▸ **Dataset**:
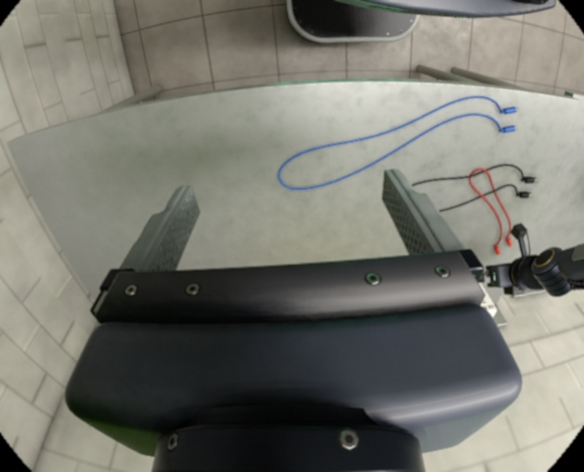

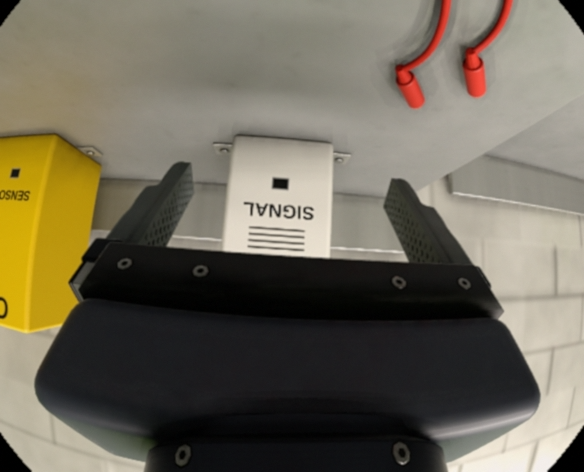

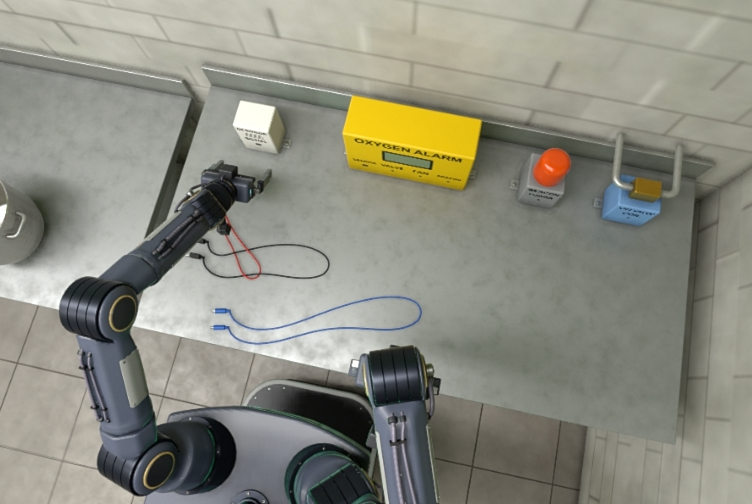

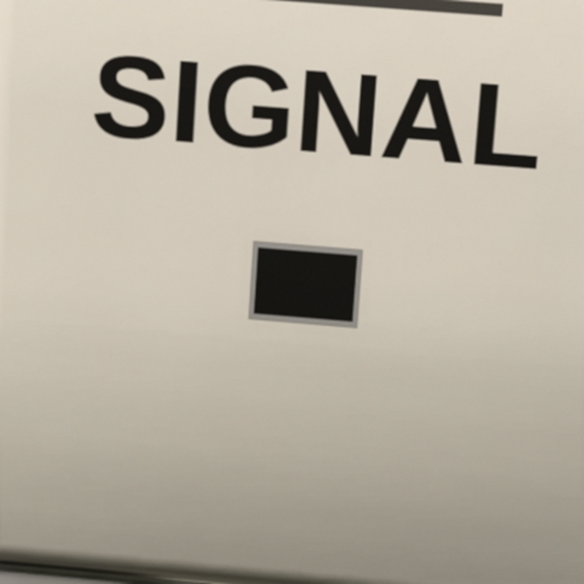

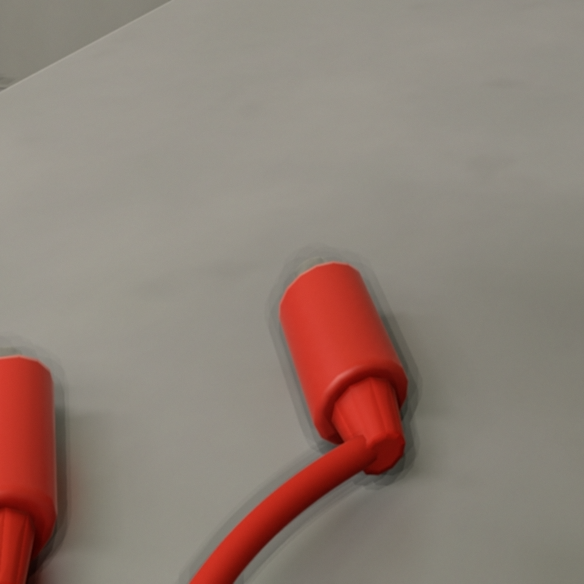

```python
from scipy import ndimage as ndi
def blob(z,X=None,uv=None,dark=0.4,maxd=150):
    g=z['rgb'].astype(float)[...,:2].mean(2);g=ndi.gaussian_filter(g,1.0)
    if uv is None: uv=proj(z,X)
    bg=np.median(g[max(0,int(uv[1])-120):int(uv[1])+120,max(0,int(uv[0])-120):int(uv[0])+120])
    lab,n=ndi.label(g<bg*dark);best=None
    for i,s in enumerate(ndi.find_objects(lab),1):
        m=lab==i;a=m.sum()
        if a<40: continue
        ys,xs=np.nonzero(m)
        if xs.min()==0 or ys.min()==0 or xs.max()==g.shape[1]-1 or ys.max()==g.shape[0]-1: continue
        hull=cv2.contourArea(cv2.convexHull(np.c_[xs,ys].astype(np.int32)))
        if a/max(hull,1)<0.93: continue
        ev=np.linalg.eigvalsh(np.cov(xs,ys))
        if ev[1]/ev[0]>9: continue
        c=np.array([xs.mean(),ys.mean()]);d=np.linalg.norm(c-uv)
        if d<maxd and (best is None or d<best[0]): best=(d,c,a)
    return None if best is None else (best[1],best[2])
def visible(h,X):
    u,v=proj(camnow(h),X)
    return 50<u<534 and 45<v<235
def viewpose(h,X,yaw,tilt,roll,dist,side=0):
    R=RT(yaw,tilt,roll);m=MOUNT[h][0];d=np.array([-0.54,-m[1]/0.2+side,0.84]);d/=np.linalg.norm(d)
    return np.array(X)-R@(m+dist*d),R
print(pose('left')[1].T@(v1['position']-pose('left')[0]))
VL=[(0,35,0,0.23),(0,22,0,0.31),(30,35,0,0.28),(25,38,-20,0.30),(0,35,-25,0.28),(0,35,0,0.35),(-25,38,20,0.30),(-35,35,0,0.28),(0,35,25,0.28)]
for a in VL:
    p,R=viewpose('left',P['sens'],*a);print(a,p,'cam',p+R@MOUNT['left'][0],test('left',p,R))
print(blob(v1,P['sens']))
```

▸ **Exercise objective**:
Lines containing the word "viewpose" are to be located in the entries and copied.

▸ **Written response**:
def viewpose(h,X,yaw,tilt,roll,dist,side=0):
    p,R=viewpose('left',P['sens'],*a);print(a,p,'cam',p+R@MOUNT['left'][0],test('left',p,R))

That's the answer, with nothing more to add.